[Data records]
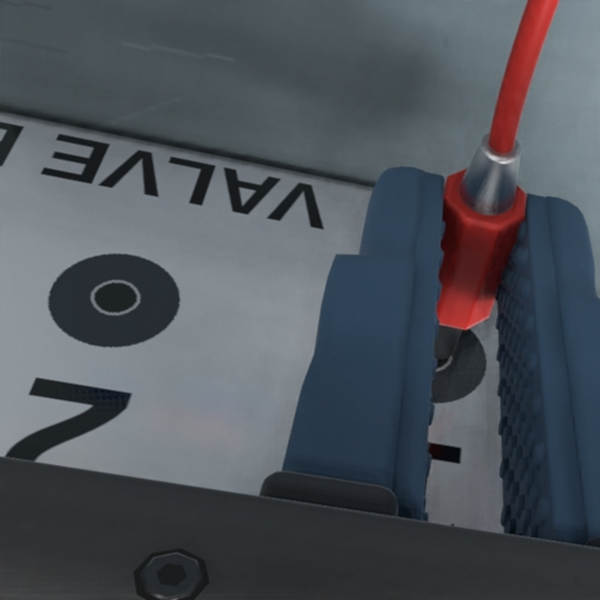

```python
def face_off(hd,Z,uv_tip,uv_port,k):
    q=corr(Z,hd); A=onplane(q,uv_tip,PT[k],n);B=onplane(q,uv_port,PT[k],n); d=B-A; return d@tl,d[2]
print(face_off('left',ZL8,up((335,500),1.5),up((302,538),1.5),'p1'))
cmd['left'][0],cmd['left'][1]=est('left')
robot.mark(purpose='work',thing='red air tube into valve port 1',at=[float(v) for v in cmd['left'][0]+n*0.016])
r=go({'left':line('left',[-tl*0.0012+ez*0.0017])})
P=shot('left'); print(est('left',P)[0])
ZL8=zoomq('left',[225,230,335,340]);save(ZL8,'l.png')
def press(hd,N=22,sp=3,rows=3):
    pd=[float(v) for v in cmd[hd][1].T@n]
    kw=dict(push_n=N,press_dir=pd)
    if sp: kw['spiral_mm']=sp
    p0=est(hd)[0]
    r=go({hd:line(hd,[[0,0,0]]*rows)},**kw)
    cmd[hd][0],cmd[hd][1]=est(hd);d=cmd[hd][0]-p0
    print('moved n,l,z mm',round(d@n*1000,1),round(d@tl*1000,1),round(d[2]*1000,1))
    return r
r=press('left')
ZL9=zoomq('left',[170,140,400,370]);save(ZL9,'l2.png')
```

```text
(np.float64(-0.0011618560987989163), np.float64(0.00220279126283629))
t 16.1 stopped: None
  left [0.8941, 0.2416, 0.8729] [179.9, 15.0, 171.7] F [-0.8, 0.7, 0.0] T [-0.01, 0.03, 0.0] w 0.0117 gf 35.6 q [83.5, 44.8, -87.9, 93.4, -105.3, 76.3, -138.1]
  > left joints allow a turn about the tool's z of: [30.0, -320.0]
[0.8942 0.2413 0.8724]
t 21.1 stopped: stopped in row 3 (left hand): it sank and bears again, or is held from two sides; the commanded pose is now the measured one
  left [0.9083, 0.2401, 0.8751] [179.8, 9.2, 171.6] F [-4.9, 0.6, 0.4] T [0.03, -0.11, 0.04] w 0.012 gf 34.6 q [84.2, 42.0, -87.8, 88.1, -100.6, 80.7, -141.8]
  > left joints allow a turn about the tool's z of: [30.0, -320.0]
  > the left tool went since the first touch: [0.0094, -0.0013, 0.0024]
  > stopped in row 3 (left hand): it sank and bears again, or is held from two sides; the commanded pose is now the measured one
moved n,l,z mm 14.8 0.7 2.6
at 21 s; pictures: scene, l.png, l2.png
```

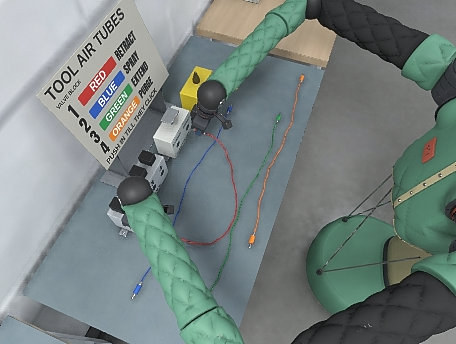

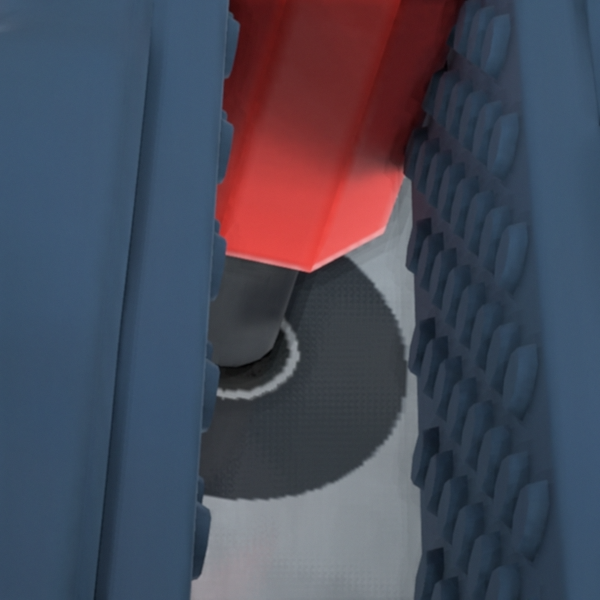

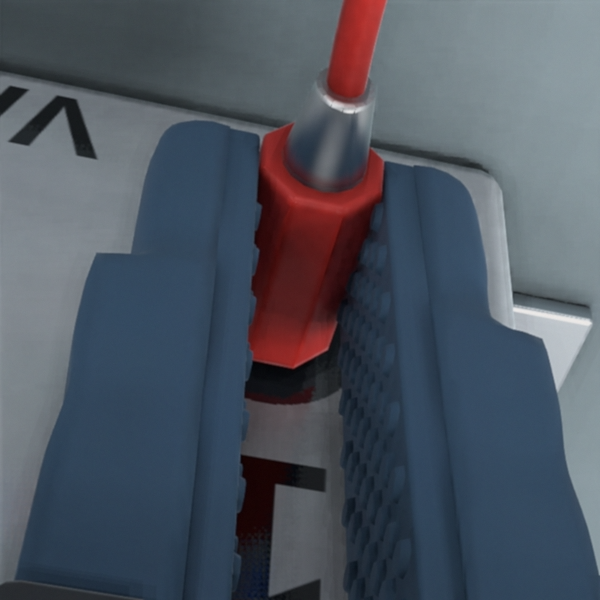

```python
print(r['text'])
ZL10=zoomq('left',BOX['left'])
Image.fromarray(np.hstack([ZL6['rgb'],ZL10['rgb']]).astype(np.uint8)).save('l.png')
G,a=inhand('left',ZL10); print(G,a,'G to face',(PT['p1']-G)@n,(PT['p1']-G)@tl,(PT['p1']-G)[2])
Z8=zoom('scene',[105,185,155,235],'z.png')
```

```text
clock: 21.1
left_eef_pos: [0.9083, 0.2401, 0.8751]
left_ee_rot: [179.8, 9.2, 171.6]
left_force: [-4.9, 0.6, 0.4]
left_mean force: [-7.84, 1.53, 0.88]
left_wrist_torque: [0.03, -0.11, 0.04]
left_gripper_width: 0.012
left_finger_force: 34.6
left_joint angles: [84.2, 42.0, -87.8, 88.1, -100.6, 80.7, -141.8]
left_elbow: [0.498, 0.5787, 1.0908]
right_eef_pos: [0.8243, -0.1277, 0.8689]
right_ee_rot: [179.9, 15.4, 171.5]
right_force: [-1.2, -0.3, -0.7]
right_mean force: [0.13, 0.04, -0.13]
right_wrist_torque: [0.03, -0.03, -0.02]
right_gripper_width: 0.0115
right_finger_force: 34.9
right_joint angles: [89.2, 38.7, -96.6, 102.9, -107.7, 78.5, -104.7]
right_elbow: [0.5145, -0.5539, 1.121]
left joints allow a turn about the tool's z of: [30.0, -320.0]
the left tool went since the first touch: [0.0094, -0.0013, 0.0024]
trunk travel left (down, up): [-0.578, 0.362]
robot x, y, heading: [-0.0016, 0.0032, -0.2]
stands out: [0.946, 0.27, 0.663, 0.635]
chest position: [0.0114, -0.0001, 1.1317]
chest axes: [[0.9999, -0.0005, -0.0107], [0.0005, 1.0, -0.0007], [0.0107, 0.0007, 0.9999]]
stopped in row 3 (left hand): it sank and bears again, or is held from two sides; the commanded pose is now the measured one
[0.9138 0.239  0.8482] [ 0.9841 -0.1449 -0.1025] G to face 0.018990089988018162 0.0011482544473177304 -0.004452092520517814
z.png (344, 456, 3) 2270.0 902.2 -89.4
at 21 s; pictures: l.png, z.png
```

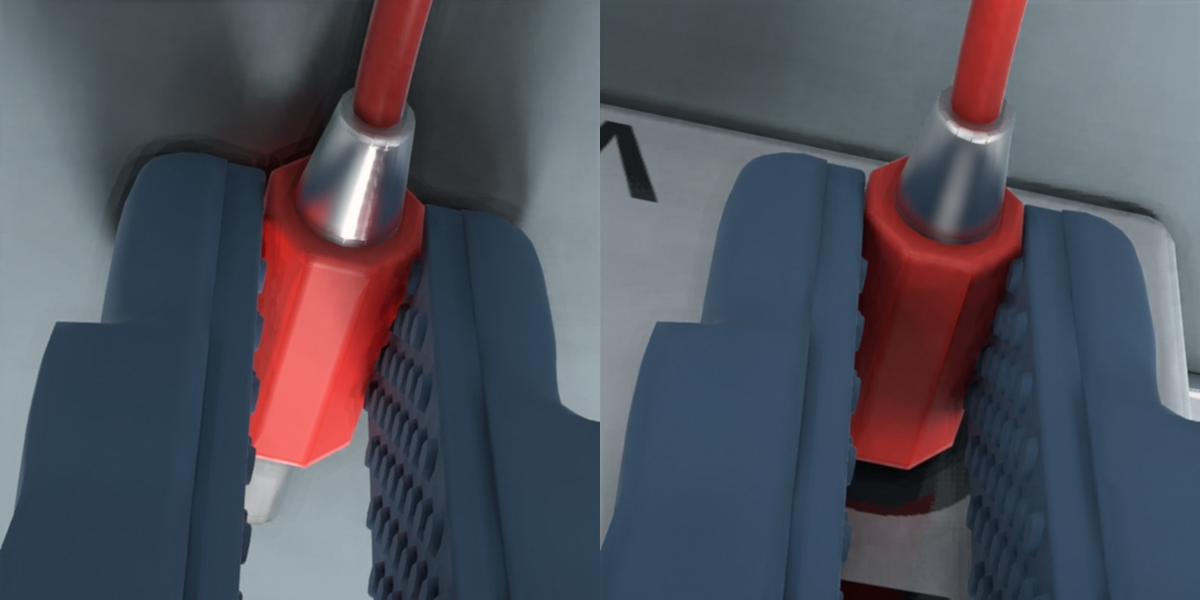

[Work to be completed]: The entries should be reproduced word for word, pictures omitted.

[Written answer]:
```python
def face_off(hd,Z,uv_tip,uv_port,k):
    q=corr(Z,hd); A=onplane(q,uv_tip,PT[k],n);B=onplane(q,uv_port,PT[k],n); d=B-A; return d@tl,d[2]
print(face_off('left',ZL8,up((335,500),1.5),up((302,538),1.5),'p1'))
cmd['left'][0],cmd['left'][1]=est('left')
robot.mark(purpose='work',thing='red air tube into valve port 1',at=[float(v) for v in cmd['left'][0]+n*0.016])
r=go({'left':line('left',[-tl*0.0012+ez*0.0017])})
P=shot('left'); print(est('left',P)[0])
ZL8=zoomq('left',[225,230,335,340]);save(ZL8,'l.png')
def press(hd,N=22,sp=3,rows=3):
    pd=[float(v) for v in cmd[hd][1].T@n]
    kw=dict(push_n=N,press_dir=pd)
    if sp: kw['spiral_mm']=sp
    p0=est(hd)[0]
    r=go({hd:line(hd,[[0,0,0]]*rows)},**kw)
    cmd[hd][0],cmd[hd][1]=est(hd);d=cmd[hd][0]-p0
    print('moved n,l,z mm',round(d@n*1000,1),round(d@tl*1000,1),round(d[2]*1000,1))
    return r
r=press('left')
ZL9=zoomq('left',[170,140,400,370]);save(ZL9,'l2.png')
```

```text
(np.float64(-0.0011618560987989163), np.float64(0.00220279126283629))
t 16.1 stopped: None
  left [0.8941, 0.2416, 0.8729] [179.9, 15.0, 171.7] F [-0.8, 0.7, 0.0] T [-0.01, 0.03, 0.0] w 0.0117 gf 35.6 q [83.5, 44.8, -87.9, 93.4, -105.3, 76.3, -138.1]
  > left joints allow a turn about the tool's z of: [30.0, -320.0]
[0.8942 0.2413 0.8724]
t 21.1 stopped: stopped in row 3 (left hand): it sank and bears again, or is held from two sides; the commanded pose is now the measured one
  left [0.9083, 0.2401, 0.8751] [179.8, 9.2, 171.6] F [-4.9, 0.6, 0.4] T [0.03, -0.11, 0.04] w 0.012 gf 34.6 q [84.2, 42.0, -87.8, 88.1, -100.6, 80.7, -141.8]
  > left joints allow a turn about the tool's z of: [30.0, -320.0]
  > the left tool went since the first touch: [0.0094, -0.0013, 0.0024]
  > stopped in row 3 (left hand): it sank and bears again, or is held from two sides; the commanded pose is now the measured one
moved n,l,z mm 14.8 0.7 2.6
at 21 s; pictures: scene, l.png, l2.png
```




```python
print(r['text'])
ZL10=zoomq('left',BOX['left'])
Image.fromarray(np.hstack([ZL6['rgb'],ZL10['rgb']]).astype(np.uint8)).save('l.png')
G,a=inhand('left',ZL10); print(G,a,'G to face',(PT['p1']-G)@n,(PT['p1']-G)@tl,(PT['p1']-G)[2])
Z8=zoom('scene',[105,185,155,235],'z.png')
```

```text
clock: 21.1
left_eef_pos: [0.9083, 0.2401, 0.8751]
left_ee_rot: [179.8, 9.2, 171.6]
left_force: [-4.9, 0.6, 0.4]
left_mean force: [-7.84, 1.53, 0.88]
left_wrist_torque: [0.03, -0.11, 0.04]
left_gripper_width: 0.012
left_finger_force: 34.6
left_joint angles: [84.2, 42.0, -87.8, 88.1, -100.6, 80.7, -141.8]
left_elbow: [0.498, 0.5787, 1.0908]
right_eef_pos: [0.8243, -0.1277, 0.8689]
right_ee_rot: [179.9, 15.4, 171.5]
right_force: [-1.2, -0.3, -0.7]
right_mean force: [0.13, 0.04, -0.13]
right_wrist_torque: [0.03, -0.03, -0.02]
right_gripper_width: 0.0115
right_finger_force: 34.9
right_joint angles: [89.2, 38.7, -96.6, 102.9, -107.7, 78.5, -104.7]
right_elbow: [0.5145, -0.5539, 1.121]
left joints allow a turn about the tool's z of: [30.0, -320.0]
the left tool went since the first touch: [0.0094, -0.0013, 0.0024]
trunk travel left (down, up): [-0.578, 0.362]
robot x, y, heading: [-0.0016, 0.0032, -0.2]
stands out: [0.946, 0.27, 0.663, 0.635]
chest position: [0.0114, -0.0001, 1.1317]
chest axes: [[0.9999, -0.0005, -0.0107], [0.0005, 1.0, -0.0007], [0.0107, 0.0007, 0.9999]]
stopped in row 3 (left hand): it sank and bears again, or is held from two sides; the commanded pose is now the measured one
[0.9138 0.239  0.8482] [ 0.9841 -0.1449 -0.1025] G to face 0.018990089988018162 0.0011482544473177304 -0.004452092520517814
z.png (344, 456, 3) 2270.0 902.2 -89.4
at 21 s; pictures: l.png, z.png
```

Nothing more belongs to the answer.